Goal-oriented financial planning is not a new concept. Neither does diversification.
We know we have used life insurance in the past as a risk management tool to help you with income replacement during your years of work. But life insurance also plays an important role in diversified and comprehensive financial planning. It is important to first set your goals and then explore the life insurance options available to help you work towards those goals.
While there are more than six uses of life insurance in comprehensive financial planning, the following six are certainly the most popular, especially given potential changes in tax laws.
Income replacement
The core of why most people buy life insurance is income replacement to ensure that loved ones continue to have purchasing power and can stay in their home.
If you are in your core earnings years, which are between 35 and 55 years of age, income replacement is especially important. During these core working years there is a low risk of death, but a high pain point should death occur.

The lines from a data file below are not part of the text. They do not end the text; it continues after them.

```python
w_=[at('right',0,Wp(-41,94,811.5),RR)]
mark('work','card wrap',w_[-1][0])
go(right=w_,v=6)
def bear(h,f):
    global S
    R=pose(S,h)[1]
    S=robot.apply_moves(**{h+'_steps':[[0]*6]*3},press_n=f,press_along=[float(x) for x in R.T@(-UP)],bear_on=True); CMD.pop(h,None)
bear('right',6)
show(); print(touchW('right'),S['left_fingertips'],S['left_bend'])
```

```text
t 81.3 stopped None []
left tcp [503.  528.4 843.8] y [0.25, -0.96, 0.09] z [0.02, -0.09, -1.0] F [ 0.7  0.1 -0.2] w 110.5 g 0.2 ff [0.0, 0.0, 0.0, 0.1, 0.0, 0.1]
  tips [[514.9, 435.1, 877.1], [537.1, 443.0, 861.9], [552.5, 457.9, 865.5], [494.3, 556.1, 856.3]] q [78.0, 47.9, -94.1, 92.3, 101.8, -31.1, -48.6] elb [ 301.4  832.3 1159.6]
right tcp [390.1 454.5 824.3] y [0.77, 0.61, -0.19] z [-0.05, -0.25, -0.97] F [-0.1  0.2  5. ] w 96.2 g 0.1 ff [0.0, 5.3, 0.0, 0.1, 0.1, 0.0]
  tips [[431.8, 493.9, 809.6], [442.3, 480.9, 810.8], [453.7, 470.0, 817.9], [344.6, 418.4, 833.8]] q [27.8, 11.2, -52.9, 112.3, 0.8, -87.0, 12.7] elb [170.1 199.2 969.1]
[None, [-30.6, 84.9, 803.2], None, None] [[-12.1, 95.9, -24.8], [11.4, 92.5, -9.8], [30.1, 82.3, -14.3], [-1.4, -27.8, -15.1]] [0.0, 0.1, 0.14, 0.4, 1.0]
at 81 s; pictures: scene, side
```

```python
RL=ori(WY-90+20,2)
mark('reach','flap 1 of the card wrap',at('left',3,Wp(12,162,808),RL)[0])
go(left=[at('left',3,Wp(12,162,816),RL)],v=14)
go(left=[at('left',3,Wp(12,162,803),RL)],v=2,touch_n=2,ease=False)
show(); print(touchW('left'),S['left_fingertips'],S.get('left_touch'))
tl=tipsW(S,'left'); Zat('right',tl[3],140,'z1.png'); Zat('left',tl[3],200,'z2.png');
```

There is much – emotionally and financially – for loved ones in the event of a premature death. Worrying about how to pay the mortgage and pay the funeral expenses shouldn’t be one of them.
University planning
Another use of life insurance is to take out a policy and use the cash value to pay tuition fees. But if you take this route you will need a long runway or a high return on investment to raise enough money to pay the tuition fees.
If you choose to use this strategy, the present value of your chosen policy will not be included in the expected family contribution (EFC) that is considered in the grant, so you may receive additional help through student loans or scholarships.
The downside is that it could take a lot longer to grow than a 529 investment portfolio. It is important to speak to your financial advisor to make sure that you are using the strategy that best fits your situation.
Retirement planning
Life insurance is not a financial investment, but it does have this savings component. Think of life insurance as just another bucket – you put money in your 401 (k) or you put money in your Roth IRA. Life insurance is a conservative part of your investment portfolio that allows you to put in tax-deductible dollars and, unlike other vehicles, gives you control over flexibility and options.
With the right composition and financing, you can draw tax-free income over a certain period of time to supplement your retirement provision.
Tom Hegna, retirement planning expert and author, said he invested some of his personal wealth in cash-value life insurance as a source of tax-free retirement income.
“I think tax-free retirement income is becoming more important every year,” said Hegna.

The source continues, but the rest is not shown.